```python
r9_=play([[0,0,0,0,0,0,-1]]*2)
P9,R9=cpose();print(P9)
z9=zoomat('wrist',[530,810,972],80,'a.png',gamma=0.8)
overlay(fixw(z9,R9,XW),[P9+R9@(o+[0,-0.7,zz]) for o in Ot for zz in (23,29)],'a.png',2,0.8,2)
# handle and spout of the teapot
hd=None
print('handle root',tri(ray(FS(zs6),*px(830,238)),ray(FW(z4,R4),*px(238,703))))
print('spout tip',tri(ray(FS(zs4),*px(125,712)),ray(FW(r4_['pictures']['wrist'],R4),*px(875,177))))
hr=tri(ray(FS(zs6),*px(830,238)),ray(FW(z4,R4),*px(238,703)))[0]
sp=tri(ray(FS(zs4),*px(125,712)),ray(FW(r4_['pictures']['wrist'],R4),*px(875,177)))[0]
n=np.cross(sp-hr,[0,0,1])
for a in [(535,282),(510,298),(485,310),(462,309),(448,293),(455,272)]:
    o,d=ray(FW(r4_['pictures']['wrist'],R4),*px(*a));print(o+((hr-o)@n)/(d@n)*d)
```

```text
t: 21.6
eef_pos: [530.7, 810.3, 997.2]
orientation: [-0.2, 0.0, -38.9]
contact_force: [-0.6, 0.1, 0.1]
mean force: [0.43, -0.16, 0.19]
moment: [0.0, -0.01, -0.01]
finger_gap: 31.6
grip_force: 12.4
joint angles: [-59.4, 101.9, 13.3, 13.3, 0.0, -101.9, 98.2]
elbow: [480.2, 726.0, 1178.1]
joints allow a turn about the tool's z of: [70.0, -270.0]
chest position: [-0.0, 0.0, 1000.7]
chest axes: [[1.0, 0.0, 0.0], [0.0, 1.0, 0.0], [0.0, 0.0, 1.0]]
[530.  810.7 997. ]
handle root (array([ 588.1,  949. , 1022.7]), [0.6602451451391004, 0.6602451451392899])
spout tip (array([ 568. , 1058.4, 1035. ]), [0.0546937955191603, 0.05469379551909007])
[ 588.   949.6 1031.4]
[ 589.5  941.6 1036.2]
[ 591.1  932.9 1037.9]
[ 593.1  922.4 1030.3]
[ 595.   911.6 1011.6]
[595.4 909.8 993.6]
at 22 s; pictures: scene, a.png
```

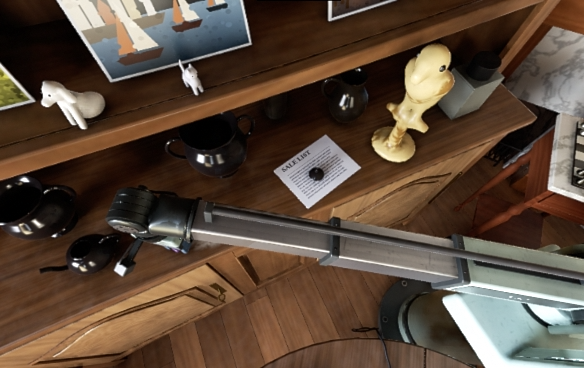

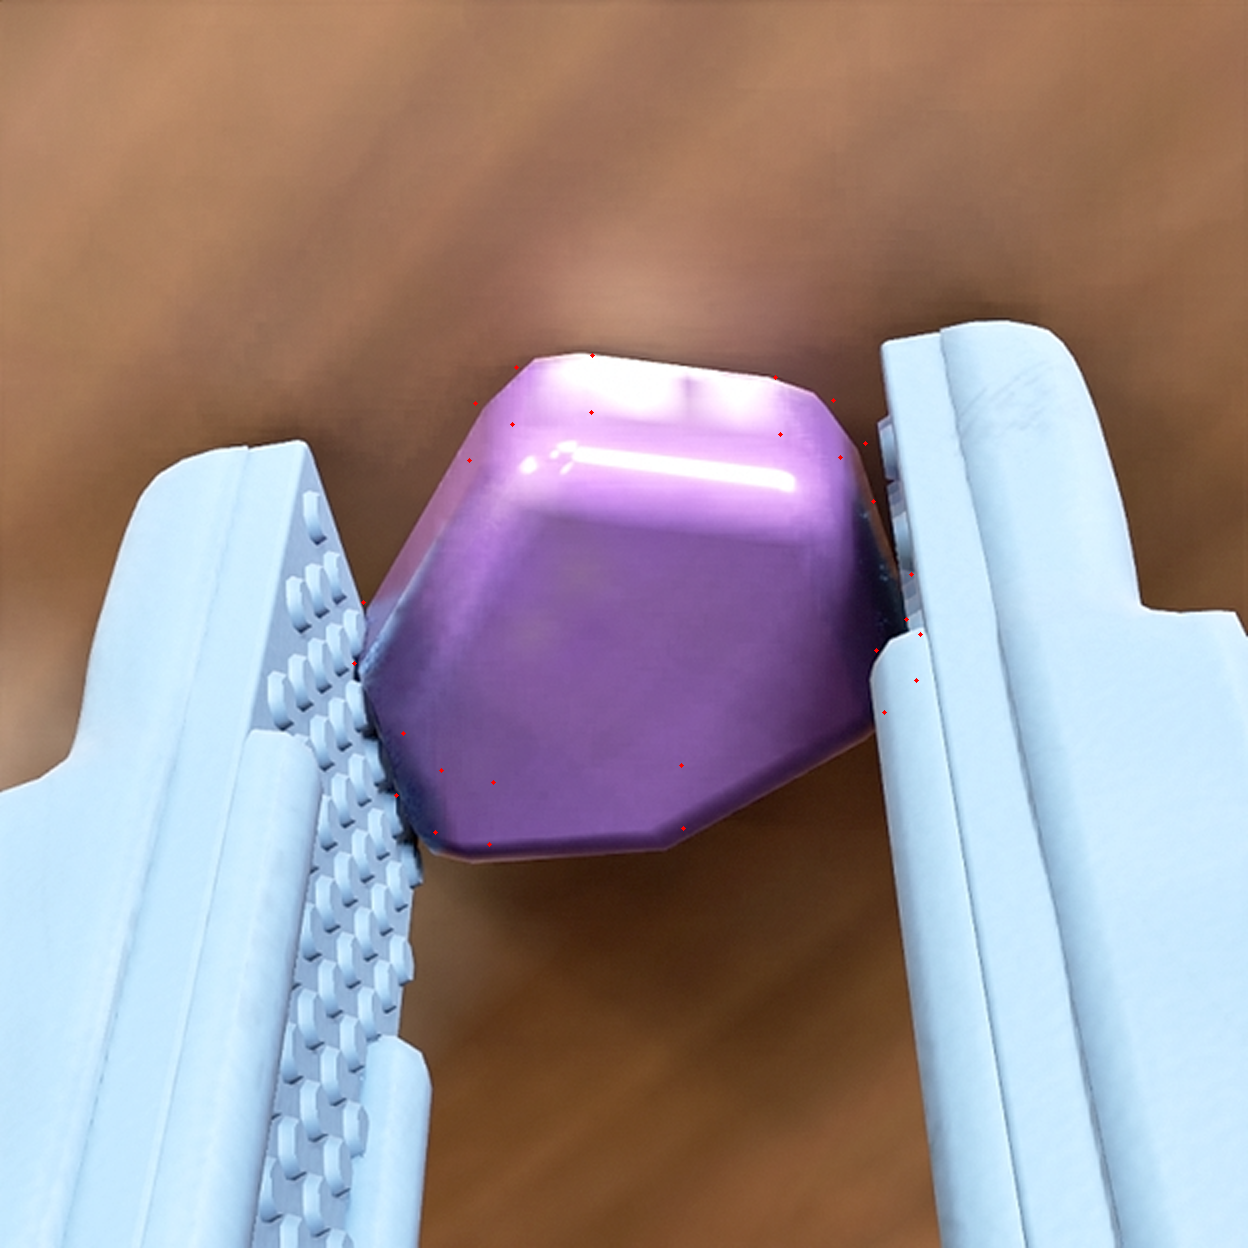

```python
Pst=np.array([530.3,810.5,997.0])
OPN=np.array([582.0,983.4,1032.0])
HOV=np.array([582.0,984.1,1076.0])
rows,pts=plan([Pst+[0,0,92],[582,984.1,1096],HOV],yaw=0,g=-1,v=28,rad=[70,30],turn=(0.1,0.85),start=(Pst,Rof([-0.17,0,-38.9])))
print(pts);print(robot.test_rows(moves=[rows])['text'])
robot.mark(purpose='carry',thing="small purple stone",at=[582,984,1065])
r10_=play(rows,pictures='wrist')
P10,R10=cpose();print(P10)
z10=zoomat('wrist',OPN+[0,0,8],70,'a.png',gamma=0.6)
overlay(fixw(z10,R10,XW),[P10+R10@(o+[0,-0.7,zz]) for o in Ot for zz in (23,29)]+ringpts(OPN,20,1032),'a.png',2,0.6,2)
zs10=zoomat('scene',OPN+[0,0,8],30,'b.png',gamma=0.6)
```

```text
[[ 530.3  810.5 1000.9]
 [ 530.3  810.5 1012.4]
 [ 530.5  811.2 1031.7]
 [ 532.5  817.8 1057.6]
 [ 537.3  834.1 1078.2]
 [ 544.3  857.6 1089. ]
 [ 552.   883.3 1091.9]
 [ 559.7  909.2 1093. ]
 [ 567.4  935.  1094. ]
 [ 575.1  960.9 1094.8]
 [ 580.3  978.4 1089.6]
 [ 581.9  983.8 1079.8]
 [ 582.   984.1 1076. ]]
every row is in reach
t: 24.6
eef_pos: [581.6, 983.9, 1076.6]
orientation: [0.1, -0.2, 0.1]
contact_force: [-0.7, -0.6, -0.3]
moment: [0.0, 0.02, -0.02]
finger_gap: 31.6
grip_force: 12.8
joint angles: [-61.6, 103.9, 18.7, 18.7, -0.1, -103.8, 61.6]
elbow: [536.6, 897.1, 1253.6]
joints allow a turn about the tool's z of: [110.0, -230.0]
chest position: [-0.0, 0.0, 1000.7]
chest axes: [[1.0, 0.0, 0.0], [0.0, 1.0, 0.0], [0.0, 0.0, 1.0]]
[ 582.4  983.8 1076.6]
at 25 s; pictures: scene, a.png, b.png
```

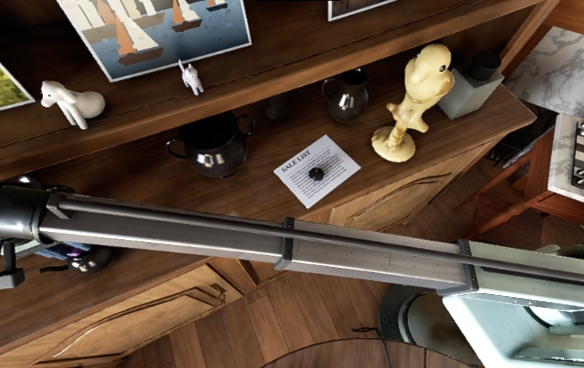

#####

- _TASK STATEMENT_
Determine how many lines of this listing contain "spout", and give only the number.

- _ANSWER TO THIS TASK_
3